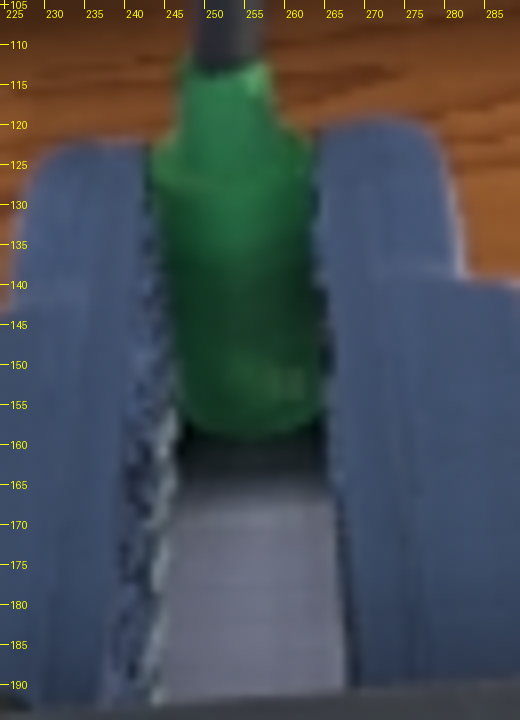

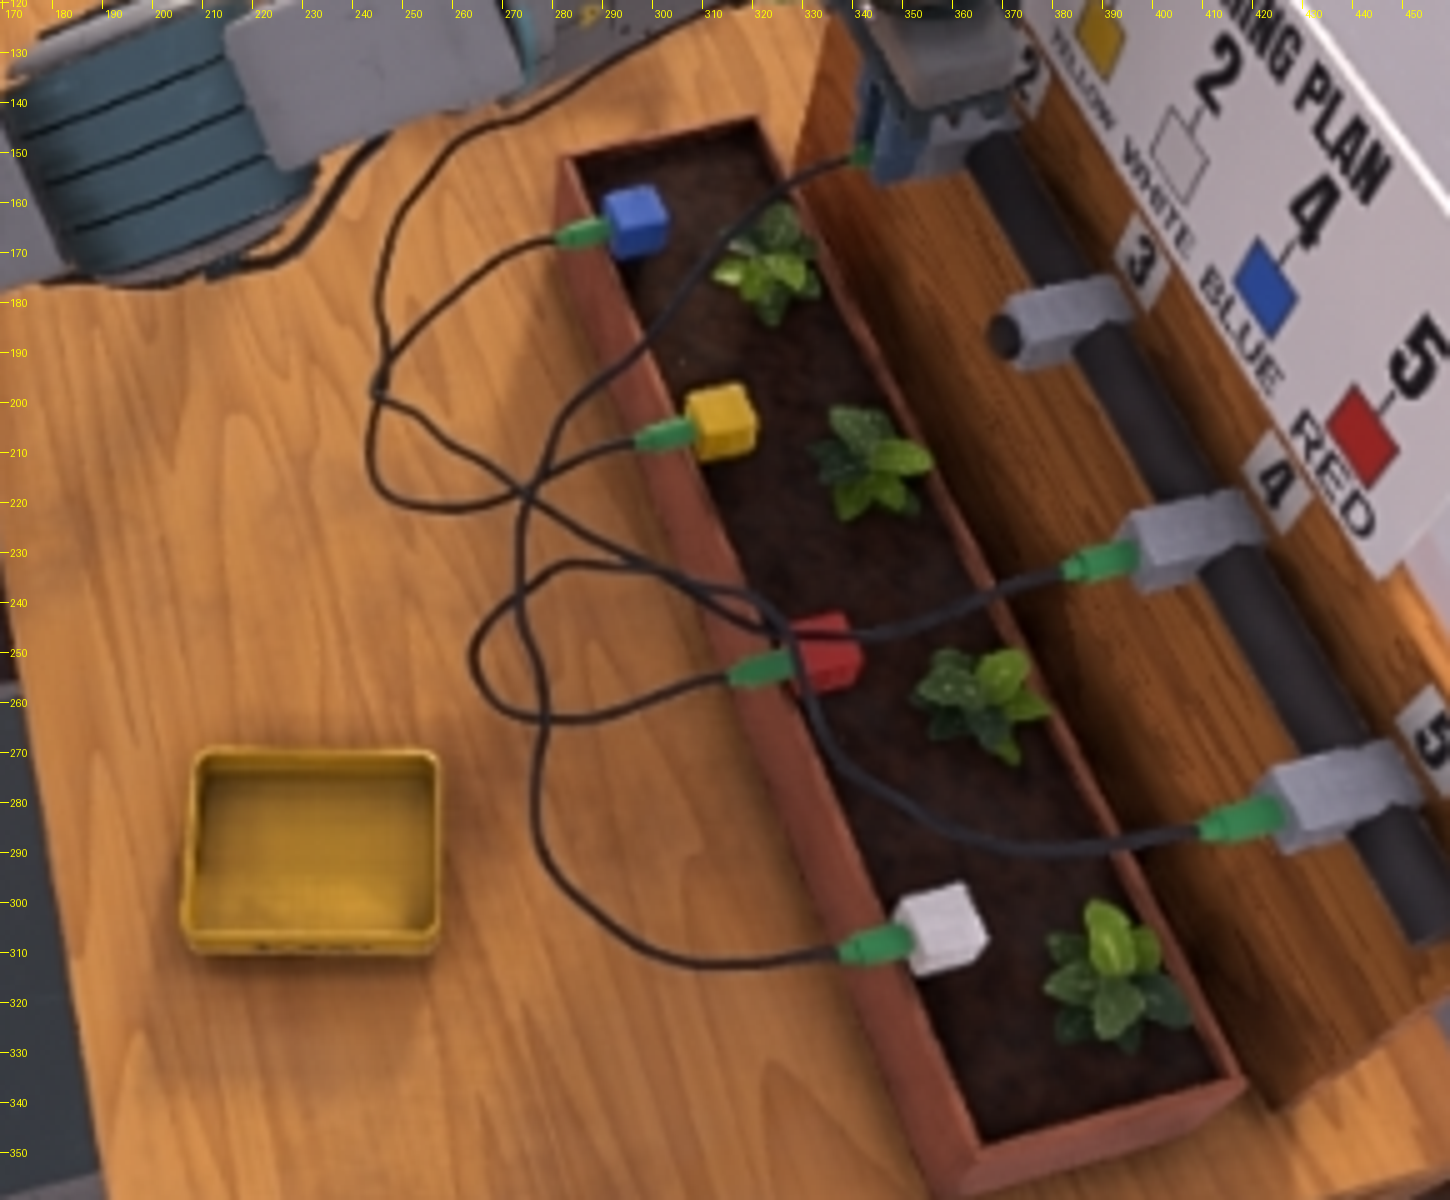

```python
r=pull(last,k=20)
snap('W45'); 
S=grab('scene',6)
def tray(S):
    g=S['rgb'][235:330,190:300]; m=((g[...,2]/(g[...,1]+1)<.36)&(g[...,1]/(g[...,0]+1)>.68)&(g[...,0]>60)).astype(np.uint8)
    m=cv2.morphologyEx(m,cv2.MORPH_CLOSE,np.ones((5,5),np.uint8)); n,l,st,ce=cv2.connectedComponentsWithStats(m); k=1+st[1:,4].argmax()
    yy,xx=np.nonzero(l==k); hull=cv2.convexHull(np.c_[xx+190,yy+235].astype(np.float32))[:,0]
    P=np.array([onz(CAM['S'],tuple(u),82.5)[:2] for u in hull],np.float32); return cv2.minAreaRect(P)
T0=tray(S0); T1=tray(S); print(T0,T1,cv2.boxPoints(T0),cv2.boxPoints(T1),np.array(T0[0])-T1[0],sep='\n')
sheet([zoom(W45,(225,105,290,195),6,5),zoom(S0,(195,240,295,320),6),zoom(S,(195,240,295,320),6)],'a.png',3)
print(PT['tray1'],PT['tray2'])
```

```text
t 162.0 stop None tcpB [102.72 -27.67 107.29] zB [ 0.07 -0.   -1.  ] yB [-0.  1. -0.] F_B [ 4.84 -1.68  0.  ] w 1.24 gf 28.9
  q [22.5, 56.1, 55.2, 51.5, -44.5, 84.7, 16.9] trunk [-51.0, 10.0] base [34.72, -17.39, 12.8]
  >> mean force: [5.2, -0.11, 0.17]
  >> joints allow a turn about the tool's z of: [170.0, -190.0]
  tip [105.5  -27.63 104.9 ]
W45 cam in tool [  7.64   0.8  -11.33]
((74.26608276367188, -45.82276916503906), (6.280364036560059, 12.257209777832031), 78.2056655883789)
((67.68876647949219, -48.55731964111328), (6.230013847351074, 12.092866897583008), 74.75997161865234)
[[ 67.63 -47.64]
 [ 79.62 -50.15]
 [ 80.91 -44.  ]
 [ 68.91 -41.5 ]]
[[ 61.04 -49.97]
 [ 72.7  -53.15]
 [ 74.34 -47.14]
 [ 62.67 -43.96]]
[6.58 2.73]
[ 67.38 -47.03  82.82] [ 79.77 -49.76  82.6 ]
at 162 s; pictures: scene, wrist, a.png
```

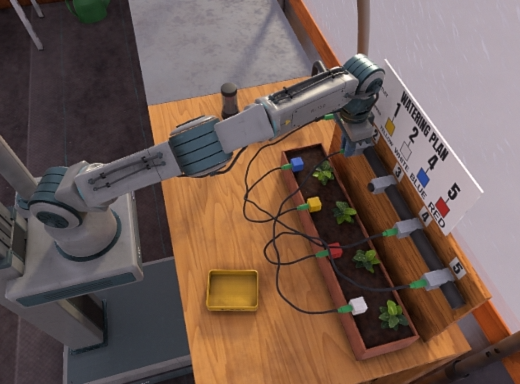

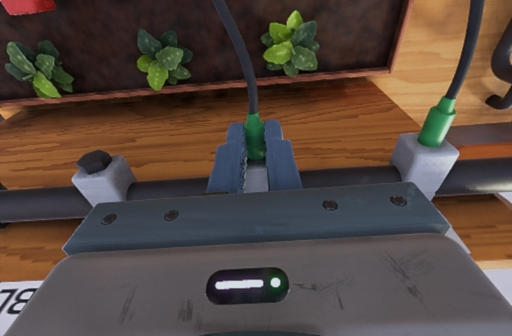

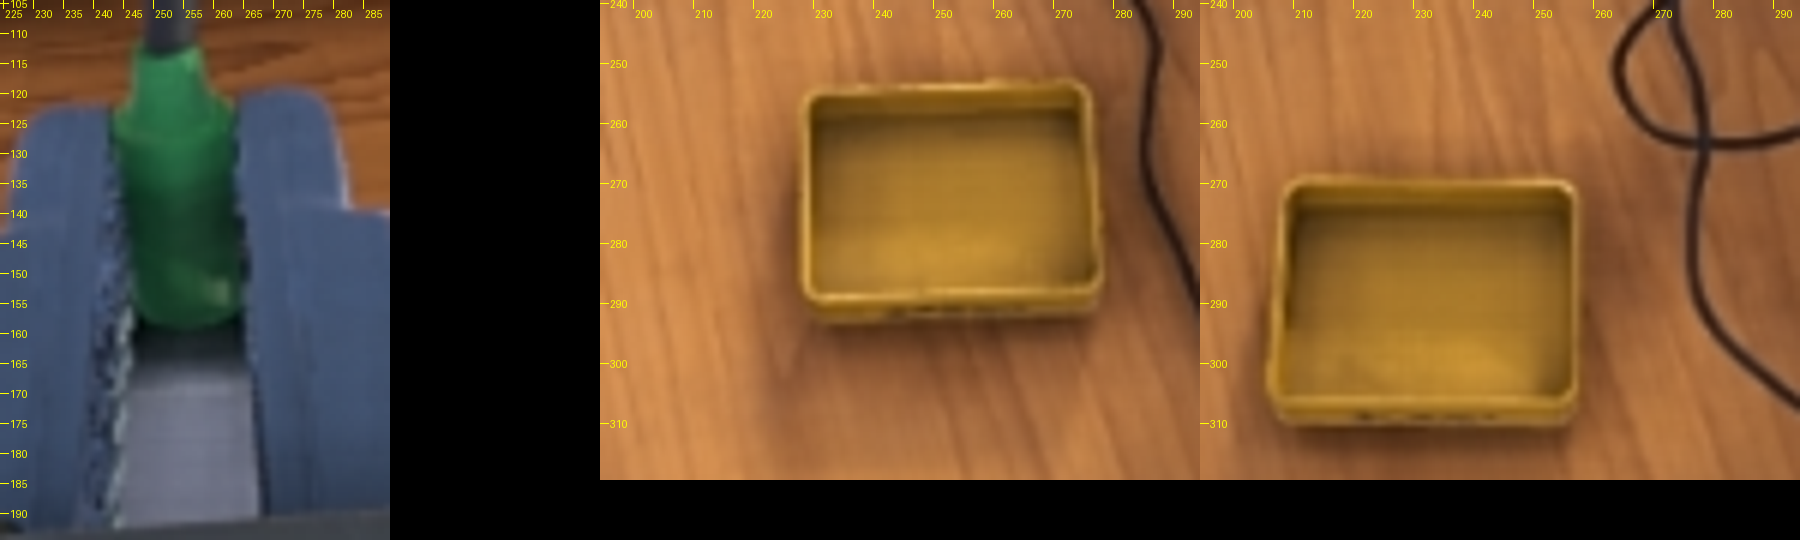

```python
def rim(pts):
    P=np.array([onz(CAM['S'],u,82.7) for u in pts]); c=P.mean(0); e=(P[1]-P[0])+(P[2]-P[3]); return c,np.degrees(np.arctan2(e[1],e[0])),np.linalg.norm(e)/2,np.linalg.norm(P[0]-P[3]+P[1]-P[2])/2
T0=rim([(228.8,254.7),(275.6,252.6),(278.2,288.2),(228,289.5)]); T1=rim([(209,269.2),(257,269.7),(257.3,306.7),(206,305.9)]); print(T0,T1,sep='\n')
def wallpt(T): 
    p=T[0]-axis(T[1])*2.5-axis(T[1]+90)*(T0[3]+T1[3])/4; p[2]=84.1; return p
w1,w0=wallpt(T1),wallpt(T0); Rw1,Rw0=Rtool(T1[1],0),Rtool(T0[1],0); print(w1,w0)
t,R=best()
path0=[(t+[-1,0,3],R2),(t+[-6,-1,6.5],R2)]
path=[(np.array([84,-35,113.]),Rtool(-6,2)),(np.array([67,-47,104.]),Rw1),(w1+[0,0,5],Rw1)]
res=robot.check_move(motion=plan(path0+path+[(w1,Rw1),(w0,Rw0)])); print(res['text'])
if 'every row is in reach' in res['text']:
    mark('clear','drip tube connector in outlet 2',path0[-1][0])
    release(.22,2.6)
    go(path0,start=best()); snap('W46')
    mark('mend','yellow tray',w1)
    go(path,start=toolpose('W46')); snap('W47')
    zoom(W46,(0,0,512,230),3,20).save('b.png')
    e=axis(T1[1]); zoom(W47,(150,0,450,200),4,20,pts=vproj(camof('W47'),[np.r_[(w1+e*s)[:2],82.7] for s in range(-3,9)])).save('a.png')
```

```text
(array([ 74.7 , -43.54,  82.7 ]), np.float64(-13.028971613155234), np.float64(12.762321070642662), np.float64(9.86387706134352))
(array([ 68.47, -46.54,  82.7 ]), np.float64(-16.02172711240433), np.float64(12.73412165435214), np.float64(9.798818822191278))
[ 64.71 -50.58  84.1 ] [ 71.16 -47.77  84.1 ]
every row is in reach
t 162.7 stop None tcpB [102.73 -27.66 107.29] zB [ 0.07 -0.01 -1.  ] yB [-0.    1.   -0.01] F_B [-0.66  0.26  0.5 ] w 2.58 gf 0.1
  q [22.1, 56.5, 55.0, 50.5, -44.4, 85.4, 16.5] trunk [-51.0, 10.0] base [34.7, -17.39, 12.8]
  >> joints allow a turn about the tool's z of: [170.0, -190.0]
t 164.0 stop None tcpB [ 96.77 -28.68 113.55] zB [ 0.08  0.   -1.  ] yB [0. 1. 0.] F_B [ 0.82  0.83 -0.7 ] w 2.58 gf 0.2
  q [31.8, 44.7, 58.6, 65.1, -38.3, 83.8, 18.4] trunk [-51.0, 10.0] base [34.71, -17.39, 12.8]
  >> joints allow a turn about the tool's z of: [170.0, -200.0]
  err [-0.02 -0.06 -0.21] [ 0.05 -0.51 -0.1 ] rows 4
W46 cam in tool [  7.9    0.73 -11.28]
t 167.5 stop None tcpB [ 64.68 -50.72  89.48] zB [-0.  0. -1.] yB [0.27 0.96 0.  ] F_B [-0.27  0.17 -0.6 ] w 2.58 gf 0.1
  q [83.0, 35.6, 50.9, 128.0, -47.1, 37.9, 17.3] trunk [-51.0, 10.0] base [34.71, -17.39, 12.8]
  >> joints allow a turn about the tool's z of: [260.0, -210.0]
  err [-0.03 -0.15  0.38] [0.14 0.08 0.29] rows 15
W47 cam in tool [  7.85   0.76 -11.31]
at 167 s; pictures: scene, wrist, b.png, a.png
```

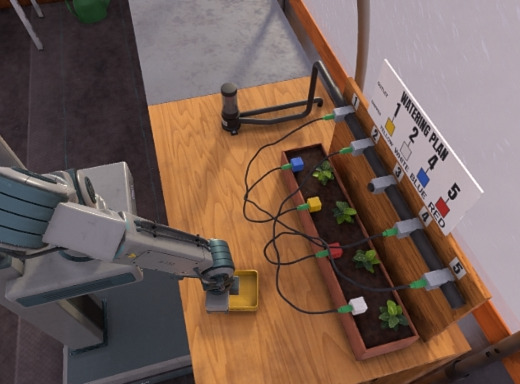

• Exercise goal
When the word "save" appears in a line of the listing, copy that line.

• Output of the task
    zoom(W46,(0,0,512,230),3,20).save('b.png')
    e=axis(T1[1]); zoom(W47,(150,0,450,200),4,20,pts=vproj(camof('W47'),[np.r_[(w1+e*s)[:2],82.7] for s in range(-3,9)])).save('a.png')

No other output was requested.